I glanced back at Chuck. Whatever had been piloting the truck was no longer in control. The steering wheel shimmied as Chuck’s bulk weighed heavily over it. At first the giant rig just vibrated beneath me, like the wheels were all out of sync. But then it pitched off course in wide sweeping arcs, first drifting lazily into the shoulder, and then coming all the way back and crossing out of our lane.

That was when I knew we were going to crash. We were headed toward the giant cement blocks that divided the highway.

“Hurry!” I shouted to Thom, already trying to unbuckle so we could shove Chuck aside, meaning to take the wheel. But it was far too late for that.

The impact was both brutal and disorienting.

The air rushed out of my lungs as the seat belt locked. My head—at least I thought it was my head—hit glass, or maybe it was the doorjamb. Everything got jumbled. I remembered sounds—rubber on pavement, metal screeching or tearing, glass splintering, maybe. And smells. They were bitter and caustic, like gasoline and oil and exhaust and burning rubber all thrown together in one toxic cloud.

From somewhere in all that, I tried to say Thom’s name, to ask if he was okay . . . if he’d survived at all, but my voice was caught in the fumes.

I don’t know how much time had passed, but I heard sirens. Someone must have seen the crash, or could see the smoke rising and called for help.

Inside of me, things were broken—bones most likely. Everything hurt, and already there was the familiar tingling and itching that meant the healing had started. But breathing was hard, each inhalation a painful knife stabbing up and around my left side . . . almost worse than daybreak. I gasped and gasped, again and again, testing the sensation, until I realized it wasn’t like a stitch that could be worked out.

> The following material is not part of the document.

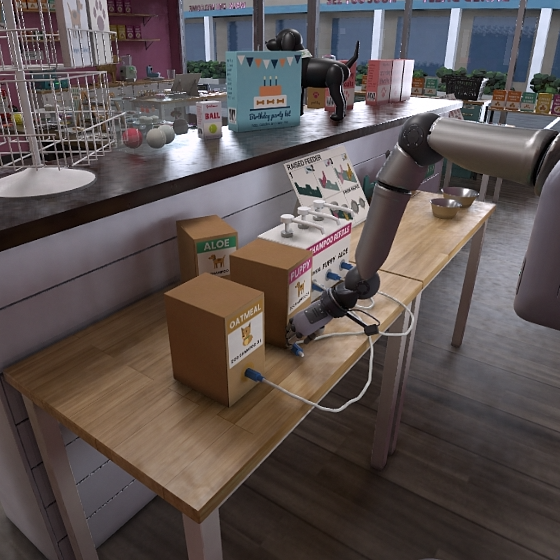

With my head still against the headrest, I took in the deepest breath I could and held it before fumbling for the seat belt. I had to find Thom, and if he was still alive, we had to move. To get away from here before the police came
and found Chuck with a bullet through his brain and started asking questions.

Releasing the latch, I sat up.

“Thom,” I rasped. I was woozy, but I could do this. I scanned the interior, which was filling with dark oily smoke. “
Thom!
” This time my voice took hold.

“Here. I’m . . . here . . .” His voice was weak, but I heard him. I scrambled out of my seat as quickly as I could, which wasn’t all that fast.

He was crumpled in a position that didn’t even look humanly feasible. But I guess that was the thing, he wasn’t entirely human. I saw Chuck too, halfway lodged beneath the enormous steering wheel. It was grotesque the way his body had broken. Thom might be hurt—no, check that, he was definitely hurt. But he wasn’t broken like Chuck, not beyond repair.